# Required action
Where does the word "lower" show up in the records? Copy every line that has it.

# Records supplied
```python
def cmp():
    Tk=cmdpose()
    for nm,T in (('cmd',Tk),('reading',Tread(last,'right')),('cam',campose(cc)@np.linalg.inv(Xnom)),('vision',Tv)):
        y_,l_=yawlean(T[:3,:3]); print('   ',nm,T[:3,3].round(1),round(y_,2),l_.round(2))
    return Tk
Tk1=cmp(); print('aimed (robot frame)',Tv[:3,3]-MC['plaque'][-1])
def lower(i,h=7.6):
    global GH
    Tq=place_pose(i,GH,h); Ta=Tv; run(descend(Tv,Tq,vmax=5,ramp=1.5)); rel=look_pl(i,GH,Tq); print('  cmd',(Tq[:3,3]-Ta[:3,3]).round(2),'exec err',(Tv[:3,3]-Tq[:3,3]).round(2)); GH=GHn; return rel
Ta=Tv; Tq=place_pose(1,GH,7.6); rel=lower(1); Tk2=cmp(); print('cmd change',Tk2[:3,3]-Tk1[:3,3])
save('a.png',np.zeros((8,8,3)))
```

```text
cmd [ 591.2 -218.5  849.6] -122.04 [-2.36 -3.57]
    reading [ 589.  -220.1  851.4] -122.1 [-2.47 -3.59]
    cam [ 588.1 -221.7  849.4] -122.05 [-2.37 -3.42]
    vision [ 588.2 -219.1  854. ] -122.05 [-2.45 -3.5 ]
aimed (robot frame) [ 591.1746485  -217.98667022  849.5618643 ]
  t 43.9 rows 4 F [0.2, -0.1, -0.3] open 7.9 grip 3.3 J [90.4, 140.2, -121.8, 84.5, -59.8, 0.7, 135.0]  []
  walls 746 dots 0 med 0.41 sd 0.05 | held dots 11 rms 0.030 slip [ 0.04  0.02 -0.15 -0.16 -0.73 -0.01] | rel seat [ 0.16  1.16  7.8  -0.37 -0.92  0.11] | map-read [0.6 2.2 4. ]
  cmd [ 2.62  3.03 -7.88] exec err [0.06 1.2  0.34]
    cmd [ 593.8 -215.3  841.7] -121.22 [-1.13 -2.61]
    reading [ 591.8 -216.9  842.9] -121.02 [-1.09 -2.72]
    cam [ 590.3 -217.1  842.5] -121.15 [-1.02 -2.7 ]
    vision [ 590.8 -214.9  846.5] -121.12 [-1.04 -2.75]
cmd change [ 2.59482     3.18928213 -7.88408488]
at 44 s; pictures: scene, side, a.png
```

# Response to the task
def lower(i,h=7.6):
Ta=Tv; Tq=place_pose(1,GH,7.6); rel=lower(1); Tk2=cmp(); print('cmd change',Tk2[:3,3]-Tk1[:3,3])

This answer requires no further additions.